The Cost of (Personal) Social Media Accounts

New year, New articles to curate, New stories which just cause me to shake my head. One such story which has been making the rounds starts in (not-so) Merry England where “A human resources executive was forced from his job because his employer found his resume online and that he would consider career opportunities”. The site (Linked In) is home to pretty much all professional resumes in circulation. In fact, it is probably one of the first site one applies their profile to when establishing an online profile; next to the other two sides of Social Media- Facebook and Twitter.

When one establishes their Linked In profile; and this is a sticking point for me when looking for connections to add to my network which will provide mutual benefit, I find one of two results-> The profile is full of easy to read information and is complete; or there is no information and I am forced to move on, not wishing to connect with a ghost…back to the story…

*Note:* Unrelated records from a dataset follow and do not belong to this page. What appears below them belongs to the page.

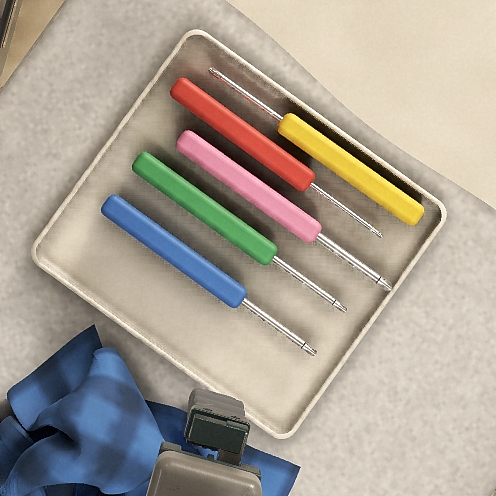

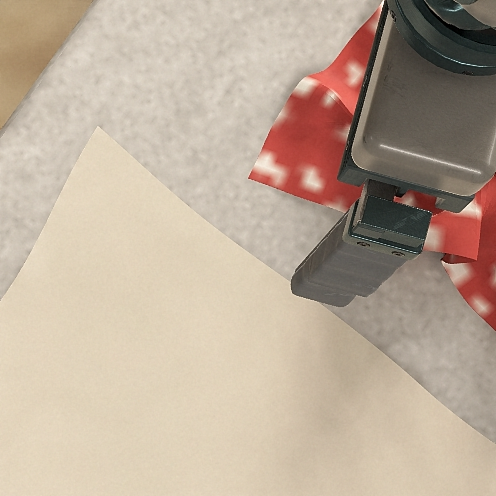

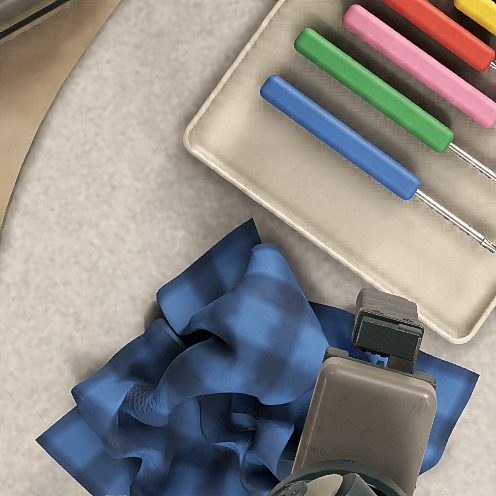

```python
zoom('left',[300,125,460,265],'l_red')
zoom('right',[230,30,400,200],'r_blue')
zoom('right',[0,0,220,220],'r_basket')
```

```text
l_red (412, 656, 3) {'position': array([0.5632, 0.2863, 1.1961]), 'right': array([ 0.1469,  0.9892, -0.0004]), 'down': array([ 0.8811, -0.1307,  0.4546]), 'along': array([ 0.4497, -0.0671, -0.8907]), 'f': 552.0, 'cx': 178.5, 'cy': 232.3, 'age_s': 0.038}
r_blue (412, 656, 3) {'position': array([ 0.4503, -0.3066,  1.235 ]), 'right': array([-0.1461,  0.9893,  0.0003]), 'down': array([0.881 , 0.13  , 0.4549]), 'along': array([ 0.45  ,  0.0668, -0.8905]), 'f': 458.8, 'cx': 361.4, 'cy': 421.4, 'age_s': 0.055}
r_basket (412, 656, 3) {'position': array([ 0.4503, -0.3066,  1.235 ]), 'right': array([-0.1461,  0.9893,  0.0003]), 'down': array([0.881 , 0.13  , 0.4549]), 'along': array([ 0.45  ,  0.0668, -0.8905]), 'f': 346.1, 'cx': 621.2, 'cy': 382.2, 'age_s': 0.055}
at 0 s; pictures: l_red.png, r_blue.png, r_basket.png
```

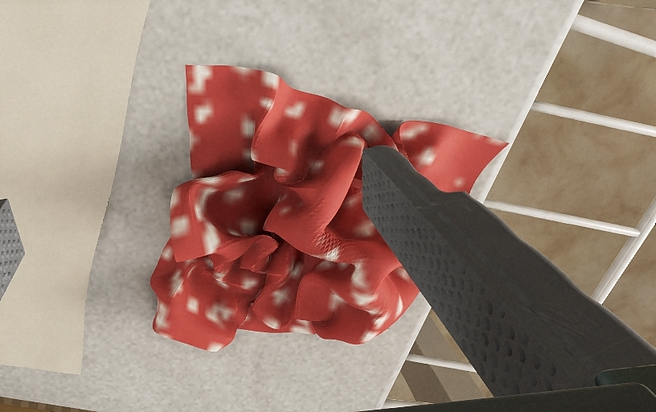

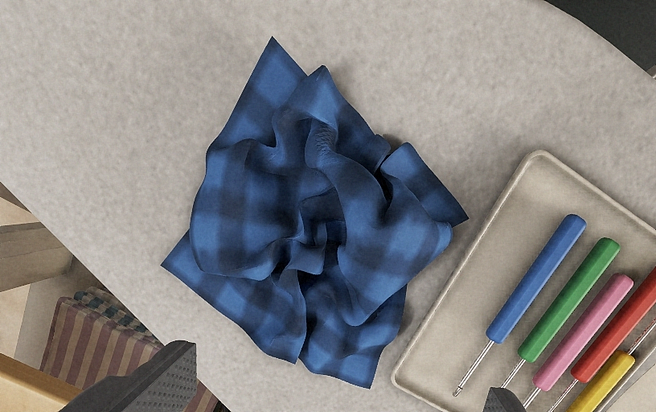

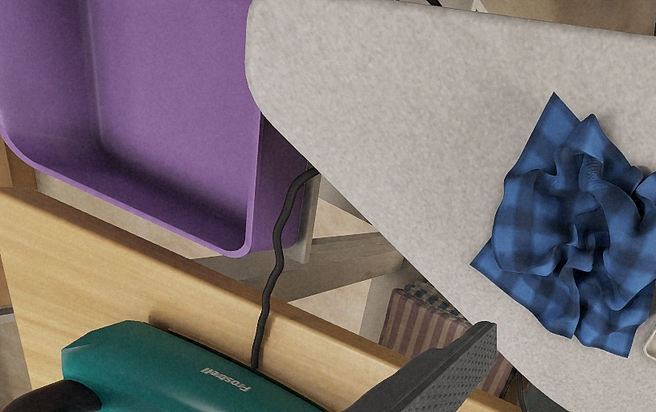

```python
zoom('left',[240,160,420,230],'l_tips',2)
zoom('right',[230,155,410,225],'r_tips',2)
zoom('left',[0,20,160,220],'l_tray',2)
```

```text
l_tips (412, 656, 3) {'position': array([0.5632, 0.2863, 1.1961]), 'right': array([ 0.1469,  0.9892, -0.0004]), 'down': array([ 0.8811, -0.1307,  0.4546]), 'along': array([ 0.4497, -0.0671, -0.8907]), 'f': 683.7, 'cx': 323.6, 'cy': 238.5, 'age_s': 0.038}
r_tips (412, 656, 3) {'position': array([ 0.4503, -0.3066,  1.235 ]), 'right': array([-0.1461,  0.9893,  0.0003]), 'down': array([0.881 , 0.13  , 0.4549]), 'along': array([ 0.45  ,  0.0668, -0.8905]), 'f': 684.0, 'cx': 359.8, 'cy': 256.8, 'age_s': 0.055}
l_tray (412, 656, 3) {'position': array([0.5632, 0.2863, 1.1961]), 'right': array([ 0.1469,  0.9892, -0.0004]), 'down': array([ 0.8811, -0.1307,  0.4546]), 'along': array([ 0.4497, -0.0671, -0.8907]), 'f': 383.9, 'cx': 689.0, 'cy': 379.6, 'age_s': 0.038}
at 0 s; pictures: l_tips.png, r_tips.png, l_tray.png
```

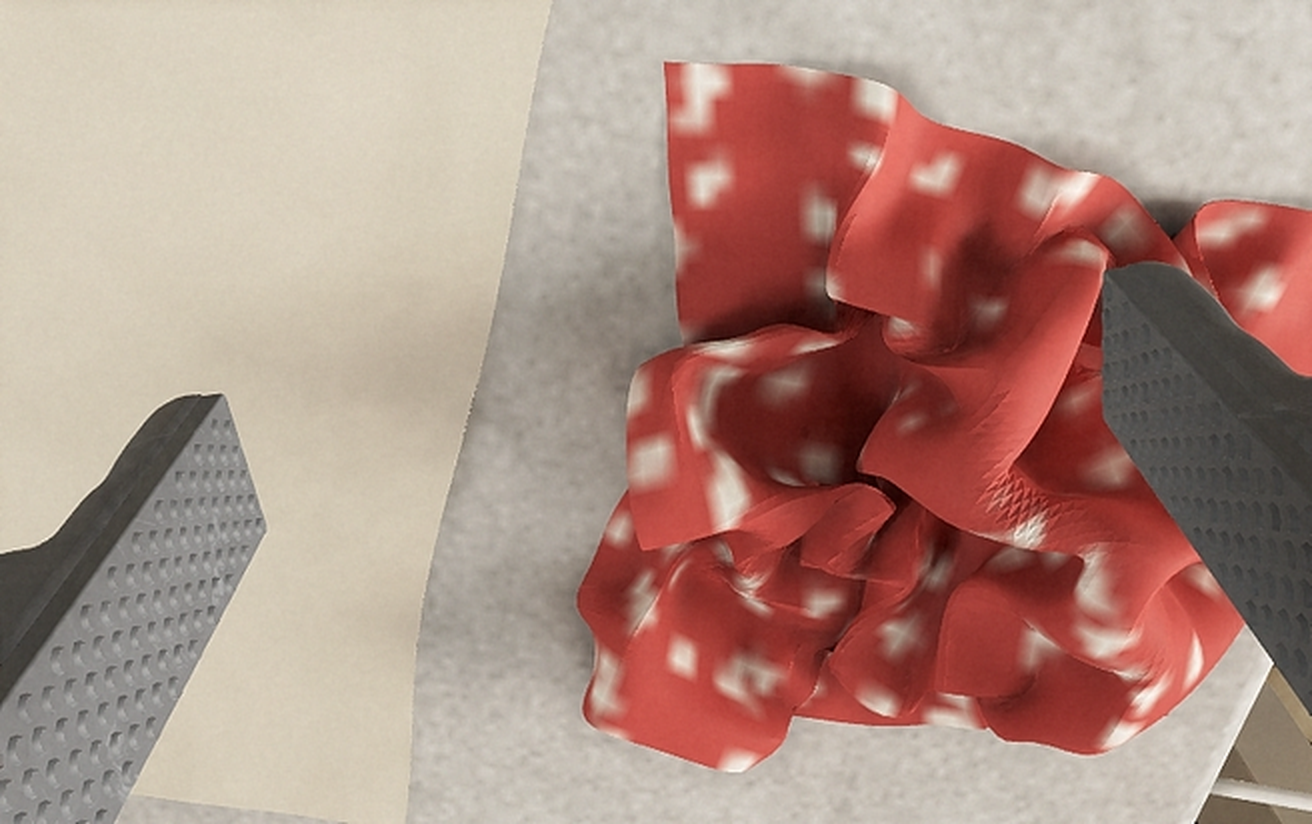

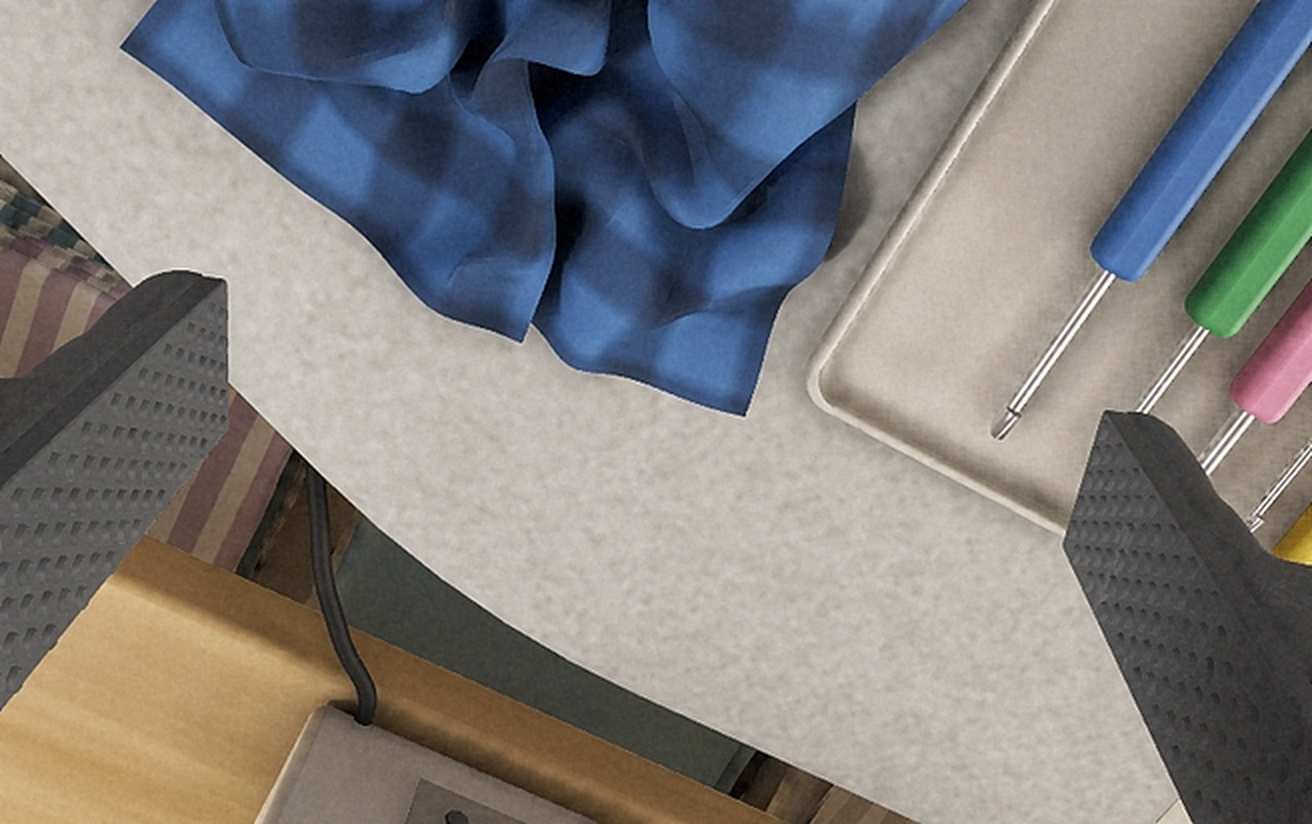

The fact that probably a good 90% of the working population has some representation on Linked In, Including the majority of this individuals (former) company leads one to wonder why a competent employee would be let go for a minor (read: fixable) transgression. Was it ever brought to his attention how the company wished him to be represented on the network? Was there a written form or list of expectations of how his accounts would be handled? (personal vs. professional); and if not-> Where was the problem?

Upon starting any new position, there is usually a lot of paperwork to be done and regulations to be read and initialed that imply you understand the company structure and you will be the dutiful employee, you will tow the company line, and shout the company mantra long and loud, even after the two of you have parted company. Soon (if some companies haven’t already) there will be forms to tell you how you will be professionally marketed so you fall into the company image.

This I have no problem with, where my issue comes forward is that, at the end of the day, I am ME; Meaning that unless the company is paying for my service 24/7, I am going to have some say in my image (professional and personal). If this company truly had a problem with which boxes were and were not checked off on a Linked In profile, possibly a better (read:quieter) way to handle it would be in the form of a company meeting or memorandum explaining which boxes were okay. Personally, If I am holding a strong position (or even if I wasn’t), the last implication I would leave is that I am currently looking to move on. (read: error made by individual). The boxes are all listed at the bottom, and I’m sure the company will give some leeway on how a profile is written to compliment both the person and the company.

For something to truly be monitored and enforced it has to be on everyone, not just certain people, and certainly not in such a way that the aroma of ‘single-out and replace’ lingers in the air.

New Year, New world, new set of standards are being established. I still believe strongly that my social image is something I OWN. Slavery ended a long time ago; and ‘The Man’ just has to set a bar of understanding for all. I am a sub-contracted employee to any company providing me with the means to make a living. When that agreement has been breached by either party, then change is expected; otherwise work it out and business as usual, because what is expected of one should be expected of all.

Next time: The other fireball burning up braincells: WHO owns my Social Identity? I’ll give you a hint, and validate my point.

Time to look at my Linked In profile; update it for 2012 and then tune up the cowbell.